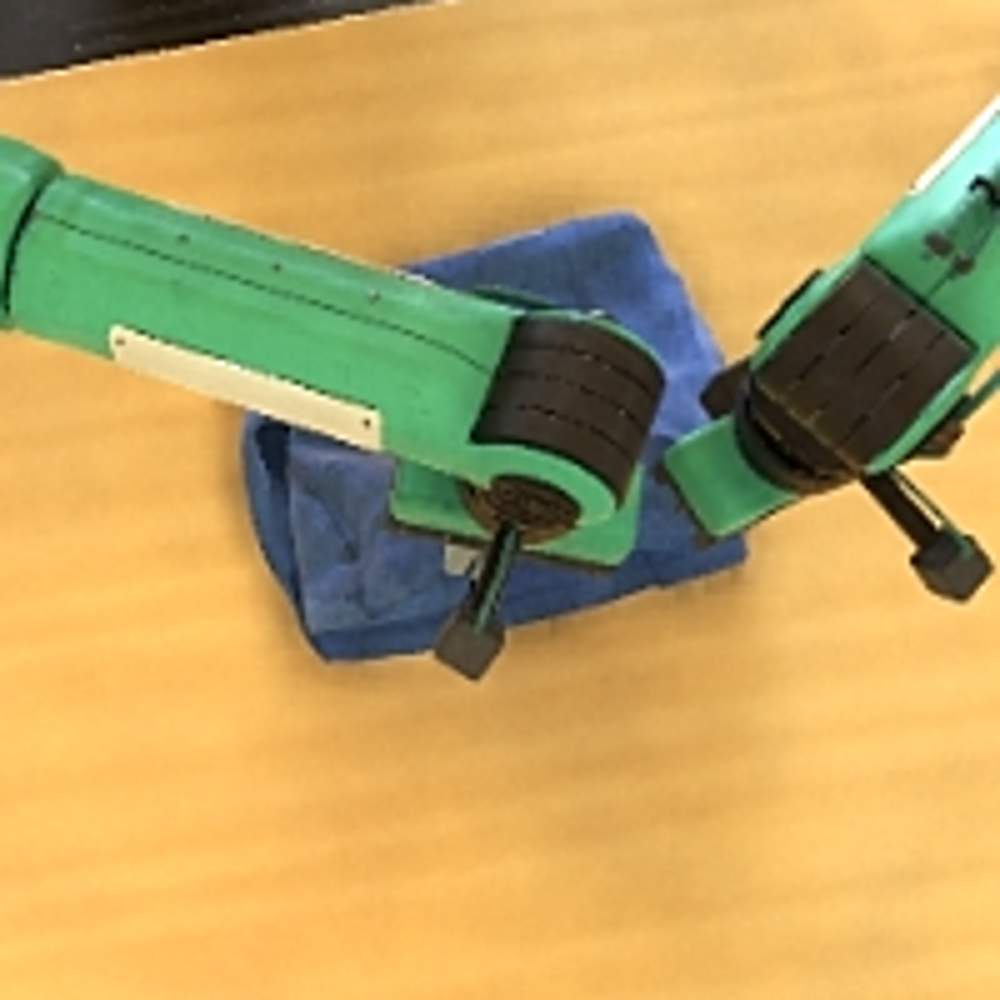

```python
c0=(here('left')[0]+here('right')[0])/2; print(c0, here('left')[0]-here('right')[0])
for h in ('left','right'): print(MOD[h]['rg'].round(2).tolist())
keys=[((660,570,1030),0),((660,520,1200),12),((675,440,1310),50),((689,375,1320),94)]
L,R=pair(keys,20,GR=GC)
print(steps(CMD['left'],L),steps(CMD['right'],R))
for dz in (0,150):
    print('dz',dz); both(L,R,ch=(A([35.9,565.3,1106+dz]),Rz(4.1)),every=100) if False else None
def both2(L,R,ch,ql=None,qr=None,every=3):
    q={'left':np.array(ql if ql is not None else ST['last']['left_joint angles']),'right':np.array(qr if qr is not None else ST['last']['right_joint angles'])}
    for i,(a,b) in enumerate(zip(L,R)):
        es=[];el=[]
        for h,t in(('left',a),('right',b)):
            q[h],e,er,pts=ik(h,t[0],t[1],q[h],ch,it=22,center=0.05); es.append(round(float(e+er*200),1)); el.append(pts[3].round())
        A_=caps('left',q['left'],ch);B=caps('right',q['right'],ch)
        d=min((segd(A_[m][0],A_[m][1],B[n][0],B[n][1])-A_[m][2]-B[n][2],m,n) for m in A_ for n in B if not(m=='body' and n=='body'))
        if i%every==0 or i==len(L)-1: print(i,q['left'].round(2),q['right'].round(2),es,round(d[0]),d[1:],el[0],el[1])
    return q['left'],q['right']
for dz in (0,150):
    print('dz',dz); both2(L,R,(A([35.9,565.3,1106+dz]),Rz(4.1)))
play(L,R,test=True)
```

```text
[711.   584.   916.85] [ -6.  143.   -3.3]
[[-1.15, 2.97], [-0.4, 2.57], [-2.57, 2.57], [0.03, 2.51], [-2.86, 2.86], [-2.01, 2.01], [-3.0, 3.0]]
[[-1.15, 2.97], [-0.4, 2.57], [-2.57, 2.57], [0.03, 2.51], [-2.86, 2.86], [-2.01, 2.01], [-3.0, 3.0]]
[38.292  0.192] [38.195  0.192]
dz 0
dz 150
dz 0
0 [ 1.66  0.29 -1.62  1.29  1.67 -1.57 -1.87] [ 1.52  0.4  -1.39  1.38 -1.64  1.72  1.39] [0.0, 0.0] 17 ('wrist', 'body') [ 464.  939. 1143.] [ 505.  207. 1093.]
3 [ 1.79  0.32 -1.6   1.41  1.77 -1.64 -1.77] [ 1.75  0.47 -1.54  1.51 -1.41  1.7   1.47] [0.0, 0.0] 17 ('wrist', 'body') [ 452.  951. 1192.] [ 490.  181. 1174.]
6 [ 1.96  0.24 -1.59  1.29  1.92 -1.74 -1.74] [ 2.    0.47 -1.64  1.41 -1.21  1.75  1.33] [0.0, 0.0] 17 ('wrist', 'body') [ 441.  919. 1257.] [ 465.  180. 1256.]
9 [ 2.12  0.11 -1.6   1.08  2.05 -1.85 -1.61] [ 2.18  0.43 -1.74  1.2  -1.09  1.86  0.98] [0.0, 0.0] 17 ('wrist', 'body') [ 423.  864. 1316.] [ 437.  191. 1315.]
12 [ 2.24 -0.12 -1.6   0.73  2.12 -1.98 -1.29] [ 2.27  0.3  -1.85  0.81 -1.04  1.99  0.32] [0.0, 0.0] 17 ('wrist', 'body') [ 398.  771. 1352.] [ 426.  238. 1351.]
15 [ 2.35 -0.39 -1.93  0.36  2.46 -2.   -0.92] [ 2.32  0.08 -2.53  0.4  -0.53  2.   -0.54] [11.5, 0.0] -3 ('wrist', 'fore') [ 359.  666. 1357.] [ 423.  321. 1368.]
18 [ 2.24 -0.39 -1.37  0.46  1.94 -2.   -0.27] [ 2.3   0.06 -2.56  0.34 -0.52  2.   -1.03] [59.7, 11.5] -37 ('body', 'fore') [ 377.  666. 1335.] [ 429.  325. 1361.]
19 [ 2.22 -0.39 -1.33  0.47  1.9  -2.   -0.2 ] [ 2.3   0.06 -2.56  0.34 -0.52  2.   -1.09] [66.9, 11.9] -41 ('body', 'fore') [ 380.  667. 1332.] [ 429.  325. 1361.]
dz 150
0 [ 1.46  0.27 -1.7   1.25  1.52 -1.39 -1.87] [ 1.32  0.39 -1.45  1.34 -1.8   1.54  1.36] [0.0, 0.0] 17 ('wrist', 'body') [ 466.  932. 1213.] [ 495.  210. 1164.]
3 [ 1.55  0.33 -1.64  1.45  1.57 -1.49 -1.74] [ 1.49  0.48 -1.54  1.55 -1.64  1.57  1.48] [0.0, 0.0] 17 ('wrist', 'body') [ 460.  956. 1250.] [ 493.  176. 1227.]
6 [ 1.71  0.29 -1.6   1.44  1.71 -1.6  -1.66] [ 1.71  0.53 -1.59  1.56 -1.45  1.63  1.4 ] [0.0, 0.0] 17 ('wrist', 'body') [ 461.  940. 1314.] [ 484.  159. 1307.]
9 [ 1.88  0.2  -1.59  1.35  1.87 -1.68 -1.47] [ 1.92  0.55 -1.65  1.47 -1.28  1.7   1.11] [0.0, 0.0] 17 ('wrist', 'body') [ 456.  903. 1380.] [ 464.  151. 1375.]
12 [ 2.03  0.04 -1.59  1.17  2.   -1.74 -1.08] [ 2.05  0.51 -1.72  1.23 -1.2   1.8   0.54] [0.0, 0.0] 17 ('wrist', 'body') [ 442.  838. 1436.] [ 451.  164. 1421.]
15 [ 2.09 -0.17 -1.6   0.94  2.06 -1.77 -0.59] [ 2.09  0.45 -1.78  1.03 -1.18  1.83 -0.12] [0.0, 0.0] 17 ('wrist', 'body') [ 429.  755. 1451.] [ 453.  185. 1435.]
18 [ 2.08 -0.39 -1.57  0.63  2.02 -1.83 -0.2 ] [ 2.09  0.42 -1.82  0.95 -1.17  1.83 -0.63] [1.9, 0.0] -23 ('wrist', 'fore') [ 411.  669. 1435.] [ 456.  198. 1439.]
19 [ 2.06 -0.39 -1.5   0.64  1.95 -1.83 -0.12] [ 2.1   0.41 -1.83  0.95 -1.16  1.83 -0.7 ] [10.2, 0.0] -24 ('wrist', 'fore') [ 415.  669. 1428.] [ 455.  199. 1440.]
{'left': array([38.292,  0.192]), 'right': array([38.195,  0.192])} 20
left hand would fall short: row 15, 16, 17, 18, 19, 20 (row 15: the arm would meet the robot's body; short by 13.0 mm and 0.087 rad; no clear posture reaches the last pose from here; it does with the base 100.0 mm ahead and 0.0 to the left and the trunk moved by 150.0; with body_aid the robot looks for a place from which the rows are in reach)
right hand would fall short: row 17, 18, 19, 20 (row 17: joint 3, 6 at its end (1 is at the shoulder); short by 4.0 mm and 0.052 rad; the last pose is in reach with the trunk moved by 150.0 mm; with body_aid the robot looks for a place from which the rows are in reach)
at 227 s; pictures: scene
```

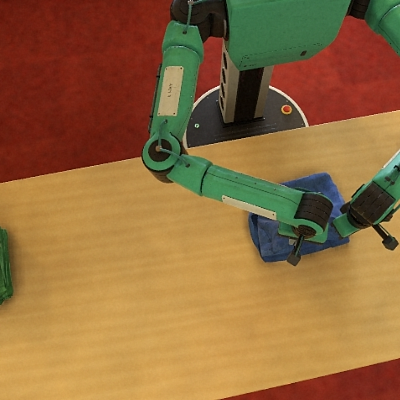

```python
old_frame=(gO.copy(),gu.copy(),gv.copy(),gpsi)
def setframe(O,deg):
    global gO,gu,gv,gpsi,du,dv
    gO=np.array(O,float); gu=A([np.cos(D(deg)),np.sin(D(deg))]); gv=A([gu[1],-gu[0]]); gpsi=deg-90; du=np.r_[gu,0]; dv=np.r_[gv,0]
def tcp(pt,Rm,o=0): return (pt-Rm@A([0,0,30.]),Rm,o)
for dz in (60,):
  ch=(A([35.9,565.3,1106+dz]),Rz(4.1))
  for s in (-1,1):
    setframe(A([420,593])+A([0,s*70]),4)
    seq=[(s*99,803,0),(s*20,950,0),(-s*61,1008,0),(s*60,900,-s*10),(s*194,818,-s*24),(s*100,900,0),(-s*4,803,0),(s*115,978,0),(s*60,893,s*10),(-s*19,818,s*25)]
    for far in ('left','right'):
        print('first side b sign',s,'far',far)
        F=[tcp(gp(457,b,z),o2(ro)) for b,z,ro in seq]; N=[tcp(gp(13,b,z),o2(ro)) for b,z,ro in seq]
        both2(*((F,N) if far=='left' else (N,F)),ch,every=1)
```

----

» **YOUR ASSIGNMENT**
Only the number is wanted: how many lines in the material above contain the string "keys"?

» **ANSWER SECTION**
2